Вэкэт выбрался из палатки. Ветер валил на землю, старался прижать к снежному насту и унести прочь от трепыхавшей палатки. Воздух налетал какими-то рваными кусками, то забивая дыхание, то вдруг исчезая, и тогда широко раскрытый рот ловил пустоту.
Псы, скрючившись, спрятали морды в пушистые животы. Вскоре их почти засыпало снегом, и из белого сугробика торчали черные носы.
Почуяв хозяина, они подняли головы, но ни одна из них не встала. «Предатели», – выругался про себя Вэкэт. Лишь Эльгар посмотрел виновато. Как ни сердился Вэкэт на собак, он проверил, достаточно ли хорошо они защищены от ветра. Затем поправил свалившиеся снежные кирпичи и поплелся в свою палатку.
Открыв спальный мешок, Вэкэт начал осторожно снимать с себя одежду. Забравшись в мешок, он подтянул одежду к себе и палкой выбил из нее снег. Особенно бережно он обошелся с торбасами. Были еще запасные унты, но они оказались прокусанными то ли медвежьими, то ли собачьими зубами Вэкэт тщательно очистил торбаса и подвесил, чтобы они не валялись на снежном полу. Занимаясь делами, Вэкэт отвлекался от унылого воя ветра, от мыслей о трудном положении, в которое попал. Проделав все это, он позавтракал, откинулся в спальном мешке и закрыл глаза. Тотчас перед ним возникла снежная пелена и тени белых медведей. Вполне возможно, что они вернутся! Пришлось заново одеваться, вставать, заряжать карабин.

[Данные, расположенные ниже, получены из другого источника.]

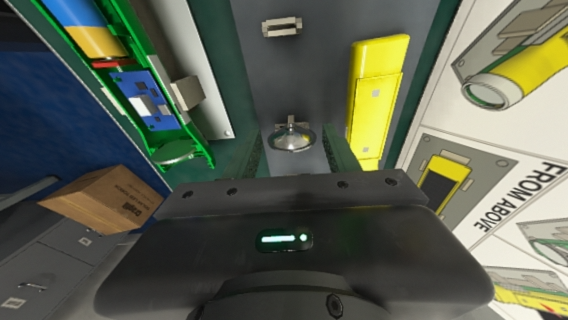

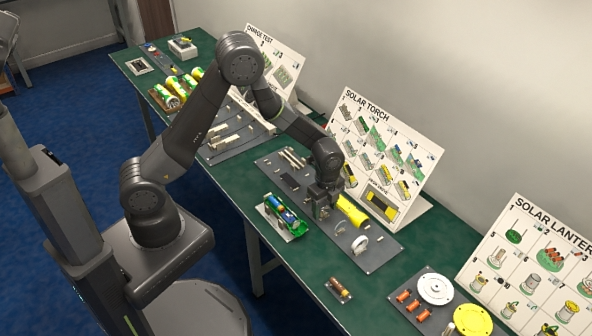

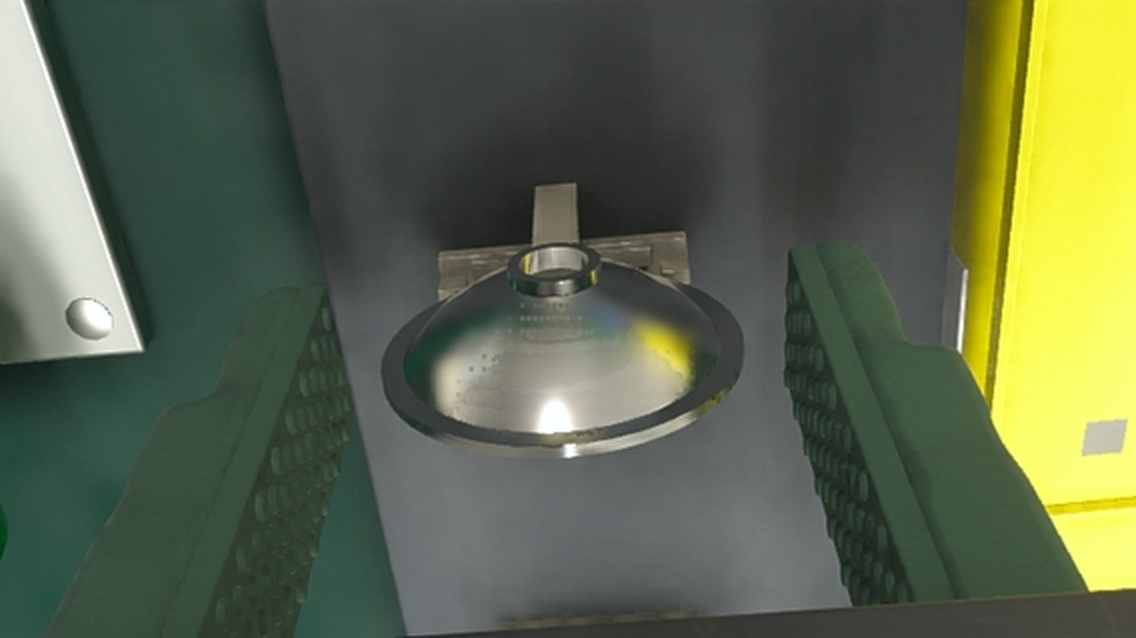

В прибрежных селениях медведей не промышляли: законом запрещено. Правда, существовала оговорка: если медведь напал, то его можно было убить. Только полагалось составить соответствующий акт и заверить в сельсовете. Чтобы не разводить бюрократизма, иные заранее запасались соответствующим актом и после этого безбоязненно искали встречи с хозяином льдов.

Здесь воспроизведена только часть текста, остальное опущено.